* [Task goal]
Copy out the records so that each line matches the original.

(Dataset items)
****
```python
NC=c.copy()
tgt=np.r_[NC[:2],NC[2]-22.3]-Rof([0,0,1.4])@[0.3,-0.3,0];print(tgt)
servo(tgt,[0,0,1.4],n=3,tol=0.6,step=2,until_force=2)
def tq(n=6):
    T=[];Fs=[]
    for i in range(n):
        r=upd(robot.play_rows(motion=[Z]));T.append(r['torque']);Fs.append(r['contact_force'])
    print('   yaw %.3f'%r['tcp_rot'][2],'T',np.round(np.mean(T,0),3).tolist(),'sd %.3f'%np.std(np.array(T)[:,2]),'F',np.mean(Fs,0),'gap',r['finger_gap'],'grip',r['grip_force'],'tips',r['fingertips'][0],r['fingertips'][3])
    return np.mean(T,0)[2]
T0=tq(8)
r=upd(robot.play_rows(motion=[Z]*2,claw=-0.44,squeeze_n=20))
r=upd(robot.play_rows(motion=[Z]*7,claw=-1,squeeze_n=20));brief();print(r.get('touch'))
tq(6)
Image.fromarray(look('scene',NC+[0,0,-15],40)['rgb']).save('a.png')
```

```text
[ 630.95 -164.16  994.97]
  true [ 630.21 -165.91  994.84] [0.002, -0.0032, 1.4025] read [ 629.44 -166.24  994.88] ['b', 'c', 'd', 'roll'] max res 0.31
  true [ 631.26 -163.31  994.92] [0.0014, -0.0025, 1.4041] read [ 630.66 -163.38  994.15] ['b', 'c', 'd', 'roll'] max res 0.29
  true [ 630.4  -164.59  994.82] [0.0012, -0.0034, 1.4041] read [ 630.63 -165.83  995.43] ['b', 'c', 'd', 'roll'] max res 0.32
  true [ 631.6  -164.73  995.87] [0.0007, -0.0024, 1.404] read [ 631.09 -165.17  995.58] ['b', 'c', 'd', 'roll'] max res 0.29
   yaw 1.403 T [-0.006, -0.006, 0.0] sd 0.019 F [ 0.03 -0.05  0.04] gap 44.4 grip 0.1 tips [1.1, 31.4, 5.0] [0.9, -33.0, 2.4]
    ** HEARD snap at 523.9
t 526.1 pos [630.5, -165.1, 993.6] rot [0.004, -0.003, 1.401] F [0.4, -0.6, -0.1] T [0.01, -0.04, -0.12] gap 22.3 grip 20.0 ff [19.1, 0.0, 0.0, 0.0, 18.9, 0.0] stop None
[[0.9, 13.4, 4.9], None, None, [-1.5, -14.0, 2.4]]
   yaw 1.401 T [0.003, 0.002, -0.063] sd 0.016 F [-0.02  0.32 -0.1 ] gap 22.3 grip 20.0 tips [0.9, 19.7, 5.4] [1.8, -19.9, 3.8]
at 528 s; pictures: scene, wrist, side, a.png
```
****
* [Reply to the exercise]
```python
NC=c.copy()
tgt=np.r_[NC[:2],NC[2]-22.3]-Rof([0,0,1.4])@[0.3,-0.3,0];print(tgt)
servo(tgt,[0,0,1.4],n=3,tol=0.6,step=2,until_force=2)
def tq(n=6):
    T=[];Fs=[]
    for i in range(n):
        r=upd(robot.play_rows(motion=[Z]));T.append(r['torque']);Fs.append(r['contact_force'])
    print('   yaw %.3f'%r['tcp_rot'][2],'T',np.round(np.mean(T,0),3).tolist(),'sd %.3f'%np.std(np.array(T)[:,2]),'F',np.mean(Fs,0),'gap',r['finger_gap'],'grip',r['grip_force'],'tips',r['fingertips'][0],r['fingertips'][3])
    return np.mean(T,0)[2]
T0=tq(8)
r=upd(robot.play_rows(motion=[Z]*2,claw=-0.44,squeeze_n=20))
r=upd(robot.play_rows(motion=[Z]*7,claw=-1,squeeze_n=20));brief();print(r.get('touch'))
tq(6)
Image.fromarray(look('scene',NC+[0,0,-15],40)['rgb']).save('a.png')
```

```text
[ 630.95 -164.16  994.97]
  true [ 630.21 -165.91  994.84] [0.002, -0.0032, 1.4025] read [ 629.44 -166.24  994.88] ['b', 'c', 'd', 'roll'] max res 0.31
  true [ 631.26 -163.31  994.92] [0.0014, -0.0025, 1.4041] read [ 630.66 -163.38  994.15] ['b', 'c', 'd', 'roll'] max res 0.29
  true [ 630.4  -164.59  994.82] [0.0012, -0.0034, 1.4041] read [ 630.63 -165.83  995.43] ['b', 'c', 'd', 'roll'] max res 0.32
  true [ 631.6  -164.73  995.87] [0.0007, -0.0024, 1.404] read [ 631.09 -165.17  995.58] ['b', 'c', 'd', 'roll'] max res 0.29
   yaw 1.403 T [-0.006, -0.006, 0.0] sd 0.019 F [ 0.03 -0.05  0.04] gap 44.4 grip 0.1 tips [1.1, 31.4, 5.0] [0.9, -33.0, 2.4]
    ** HEARD snap at 523.9
t 526.1 pos [630.5, -165.1, 993.6] rot [0.004, -0.003, 1.401] F [0.4, -0.6, -0.1] T [0.01, -0.04, -0.12] gap 22.3 grip 20.0 ff [19.1, 0.0, 0.0, 0.0, 18.9, 0.0] stop None
[[0.9, 13.4, 4.9], None, None, [-1.5, -14.0, 2.4]]
   yaw 1.401 T [0.003, 0.002, -0.063] sd 0.016 F [-0.02  0.32 -0.1 ] gap 22.3 grip 20.0 tips [0.9, 19.7, 5.4] [1.8, -19.9, 3.8]
at 528 s; pictures: scene, wrist, side, a.png
```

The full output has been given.